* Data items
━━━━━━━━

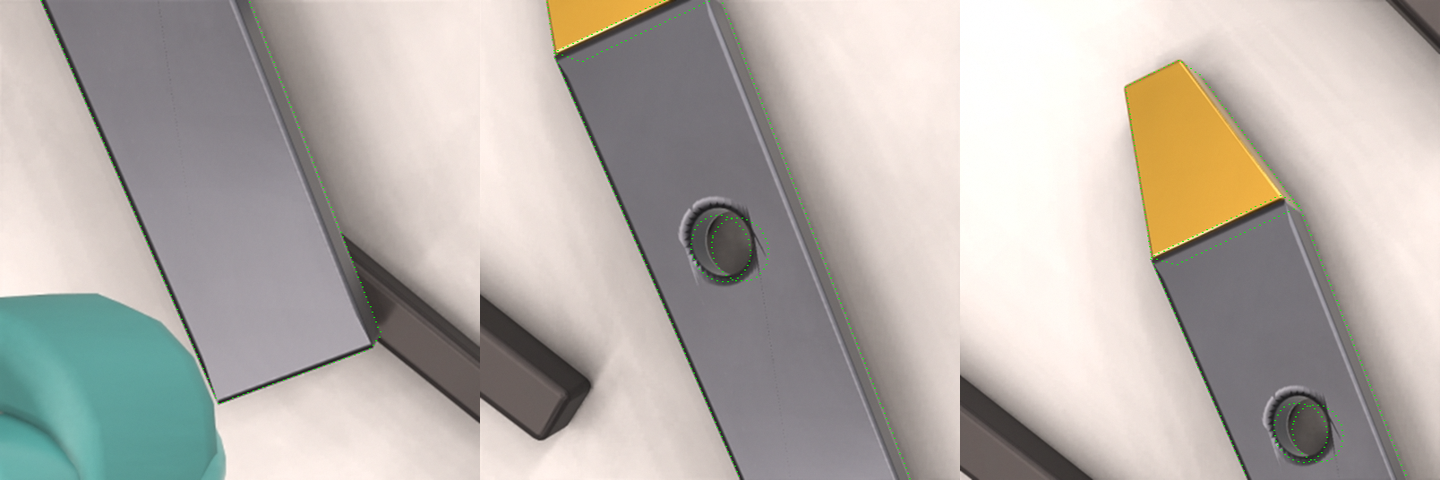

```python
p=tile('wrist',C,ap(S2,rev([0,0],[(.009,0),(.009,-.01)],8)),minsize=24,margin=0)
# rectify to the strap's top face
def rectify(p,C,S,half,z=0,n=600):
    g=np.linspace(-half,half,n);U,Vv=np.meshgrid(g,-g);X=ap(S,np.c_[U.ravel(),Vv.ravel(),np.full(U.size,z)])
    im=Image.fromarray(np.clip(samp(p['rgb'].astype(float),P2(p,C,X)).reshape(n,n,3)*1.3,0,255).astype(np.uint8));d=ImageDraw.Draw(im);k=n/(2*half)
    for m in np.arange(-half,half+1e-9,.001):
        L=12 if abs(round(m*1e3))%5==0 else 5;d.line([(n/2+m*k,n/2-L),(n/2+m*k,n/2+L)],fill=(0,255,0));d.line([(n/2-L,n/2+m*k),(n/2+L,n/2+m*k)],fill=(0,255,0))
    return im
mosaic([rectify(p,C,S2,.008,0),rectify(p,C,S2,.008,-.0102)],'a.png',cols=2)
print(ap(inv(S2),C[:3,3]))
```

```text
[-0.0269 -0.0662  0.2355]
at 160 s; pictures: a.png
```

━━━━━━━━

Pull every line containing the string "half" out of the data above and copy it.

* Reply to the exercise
def rectify(p,C,S,half,z=0,n=600):
    g=np.linspace(-half,half,n);U,Vv=np.meshgrid(g,-g);X=ap(S,np.c_[U.ravel(),Vv.ravel(),np.full(U.size,z)])
    im=Image.fromarray(np.clip(samp(p['rgb'].astype(float),P2(p,C,X)).reshape(n,n,3)*1.3,0,255).astype(np.uint8));d=ImageDraw.Draw(im);k=n/(2*half)
    for m in np.arange(-half,half+1e-9,.001):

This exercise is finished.